Semantic Traffic Law Adaptive Decision-Making for Self-Driving Vehicles

Facts proved that obeying traffic laws keeps the promise to promote the safety of self-driving vehicles. Current self-driving vehicles usually have fixed algorithms during autonomous driving, however the traffic laws may differ or change in different regions or times, e.g., tidal lanes. It raises a crucial requirement to make self-driving vehicles adapt to the newly received traffic laws. The challenges are that traffic laws are usually semantic and manually designed, but the original algorithms may not always contain the pre-designed interface to adapt to emerging laws.

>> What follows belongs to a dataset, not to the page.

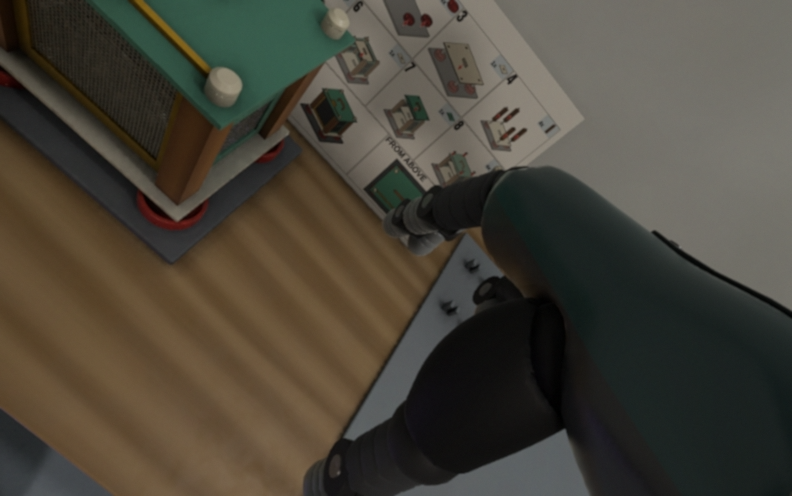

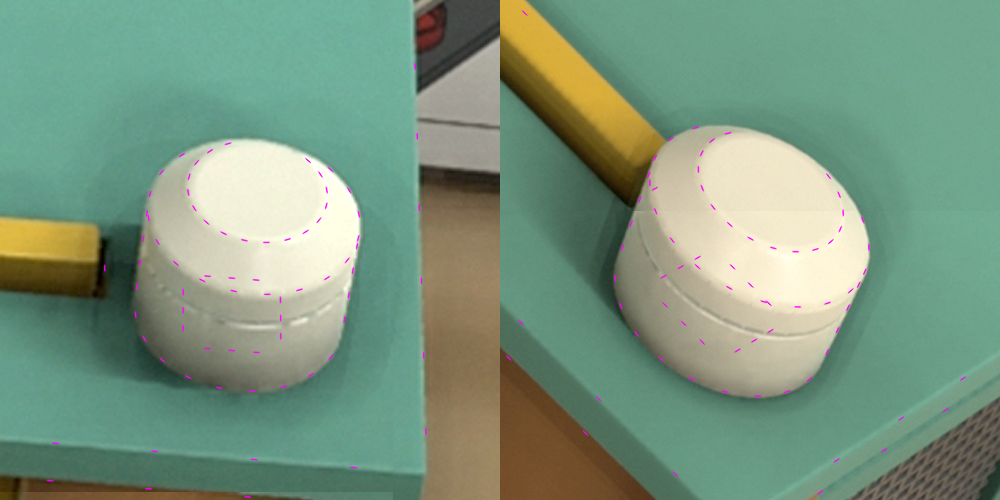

To this end, this work proposes a traffic law adaptive decision-making platform, which uses the linear temporal logic (LTL) formula to consistently describe the semantic traffic laws. Then, an LTL-based reinforcement learning framework is designed to estimate the probability of illegal behavior under different traffic laws. Finally, a law-specific backup policy is designed to maintain the performance threshold by monitoring the probability of illegal behavior. This work takes three typical scenarios where the traffic laws differ for instance to prove the effectiveness of the proposed approach, i.e., law amendment presented by the government, law difference between different regions, and temporary traffic control. The results show that the proposed method can help the original decision-making algorithms adapt to the traffic laws well without pre-defined interfaces. This method provides a way to administer on-road driving self-driving vehicles.